The British historian Simon Burrows and his collaborators, most notably Mark Curran, have now undertaken even more extensive research in the STN archives than Darnton, and, in a valuable service to scholarship, one of their projects has been to fashion the data they have gathered into a publicly accessible web site that enables scholars all over the world to see what those documents tell us about the circulation of books in the last few decades of the old regime. In its present form, at least, “The French Book Trade in Enlightenment Europe, 1769-1794,” is less comprehensive than its title suggests: based as it is on the STN’s records, it cannot pretend to tell us everything about the period’s book trade, since it documents only the books printed, purchased and sold by this one firm. The STN was just one of many internationally significant publishing houses in its day. Despite the claim Burrows makes in one of the videos posted on the web site, the STN was not a pre-Internet version of Amazon.com, dominating the market and able to provide readers with virtually every book in print. In fact one of the questions raised in acute form by the web site is how representative the STN’s sales were of the book trade as a whole. Nevertheless, the web site does provide an impressive amount of information that will be of use to scholars with a variety of interests, and, perhaps even more significantly, it should provoke research on questions that may not have been previously considered.

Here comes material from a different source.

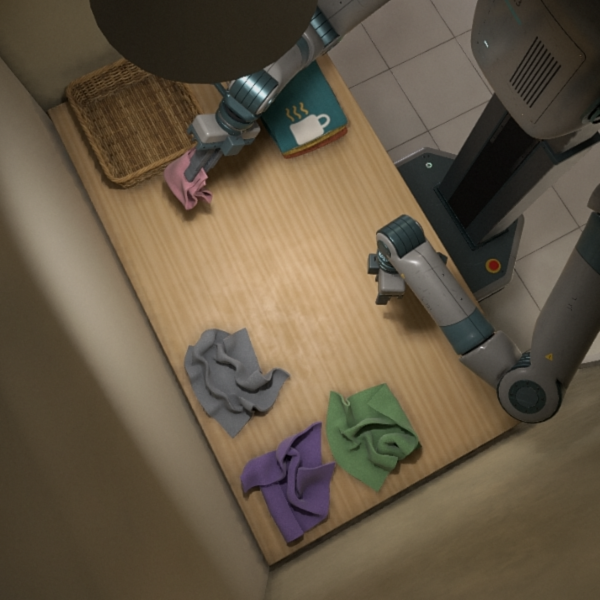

What Burrows and Curran have done is to comb through the STN records to record all the books the firm printed, purchased, and sold. Although, as Burrows explains, there are a few gaps in these records, they are complete enough to give a convincing picture of the STN’s activities. The documents from which the database was generated record some 70,000 transactions involving over 400,000 physical books, representing approximately 4000 different titles, which were sent to 2895 different clients, mostly bookdealers in other parts of Europe. The Burrows team did not content itself simply with documenting these transactions: they have also tried to give a complete bibliographic identification of each book mentioned in the STN records. This has involved not only consulting major library catalogues, but also actually reading, or at least skimming, each title, in order to classify it according to genre and content. Books listed as “prohibited” in Darnton’s The Corpus of Clandestine Literature in France, 1769-1789 (New York: W. W. Norton, 1995) or other sources are identified, making it possible to evaluate the proportion of literature sold by the STN that could be regarded as subversive. In classifying books by genre, Burrows et al. have developed their own categories, but they also show how the books were identified at the time according to the standard categories used by Paris booksellers.

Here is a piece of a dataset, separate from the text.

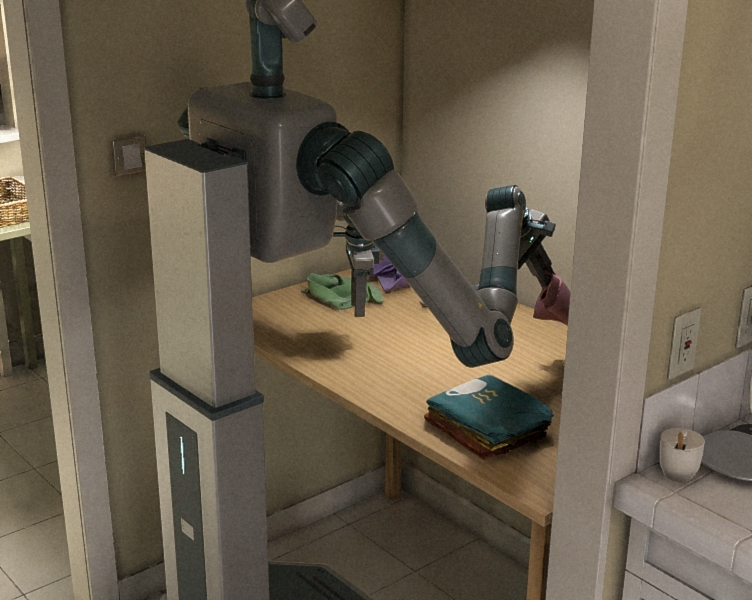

For each title included in the database, the Burrows team provides data showing how many copies the STN acquired, where they got the books (whether from their own presses or from other suppliers), and how many they sold. The sales data is broken down by client and transaction, and the database can be manipulated to show how many copies were sold in any given period or in any given region. Data on distribution can be displayed either in tabular form or on maps, which can be manipulated in various ways: one can, for example, call up a map showing all the copies of a given title sold in France, or one can have that data broken down by province or by city. Conversely, one can enter the name of a town or other geographic unit and obtain a list of all the books sent there, which can then be fine-tuned by time period and in other ways. Thus entering the French city of Dijon into the database shows that the firm never sent more than 100 copies of any book to that city, and that five of the six books that constituted the STN’s biggest sellers there were pamphlets concerning the French minister Necker’s publication of the French royal budget in 1781. Another approach to the database is to look all the books sold by the STN in a particular period. In the year 1771, for example, just ten titles, most of them related to the baron d’Holbach’s Systême de la nature, accounted for 95 per cent of the firm’s sales, whereas in other years, the firm sold a much wider variety of books, including Bibles and other religious titles.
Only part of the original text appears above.